Abstract
Abstract
Background
The rise of large-scale multi-species genome sequencing projects promises to shed new light on how genomes encode gene regulatory instructions. To this end, new algorithms are needed that can leverage conservation to capture regulatory elements while accounting for their evolution.
Results
Here, we introduce species-aware DNA language models, which we trained on more than 800 species spanning over 500 million years of evolution. Investigating their ability to predict masked nucleotides from context, we show that DNA language models distinguish transcription factor and RNA-binding protein motifs from background non-coding sequence. Owing to their flexibility, DNA language models capture conserved regulatory elements over much further evolutionary distances than sequence alignment would allow. Remarkably, DNA language models reconstruct motif instances bound in vivo better than unbound ones and account for the evolution of motif sequences and their positional constraints, showing that these models capture functional high-order sequence and evolutionary context.

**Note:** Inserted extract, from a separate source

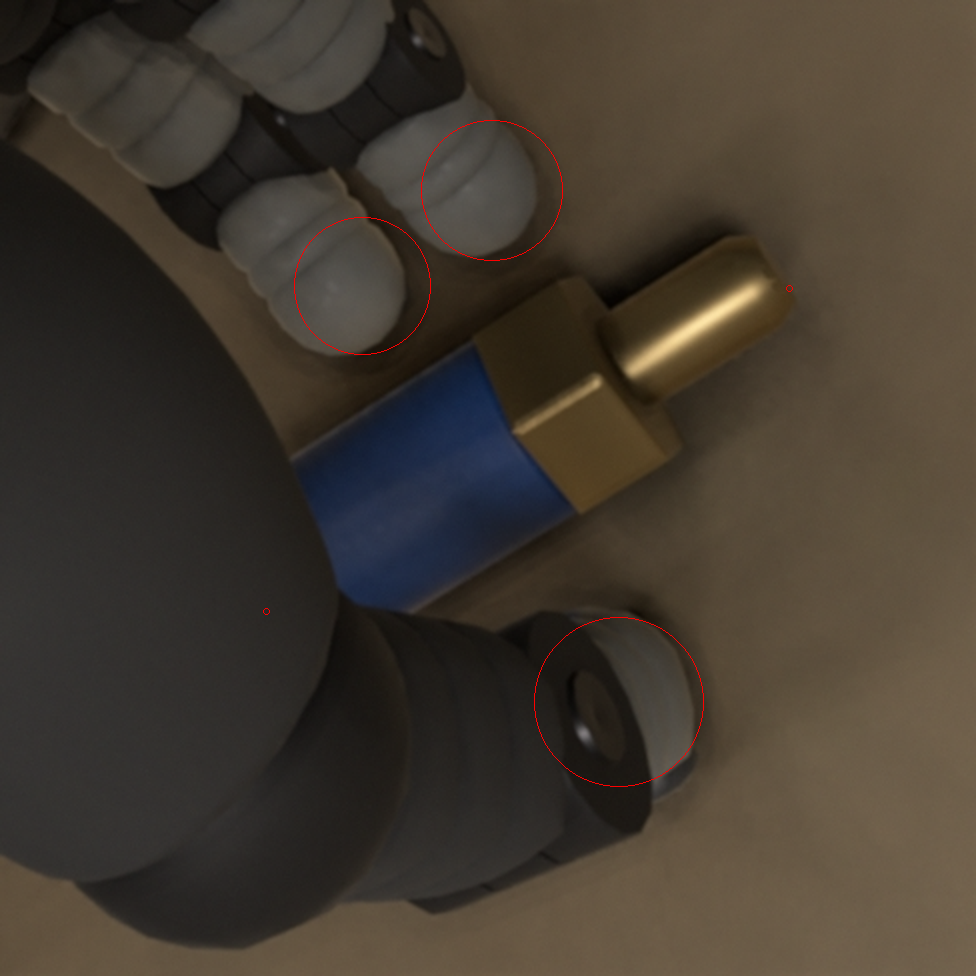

We further show that species-aware training yields improved sequence representations for endogenous and MPRA-based gene expression prediction, as well as motif discovery.
Conclusions
Collectively, these results demonstrate that species-aware DNA language models are a powerful, flexible, and scalable tool to integrate information from large compendia of highly diverged genomes.
Funder
Bundesministerium für Bildung und Forschung
Technische Universität München
Publisher
Springer Science and Business Media LLC
Cited by
2 articles.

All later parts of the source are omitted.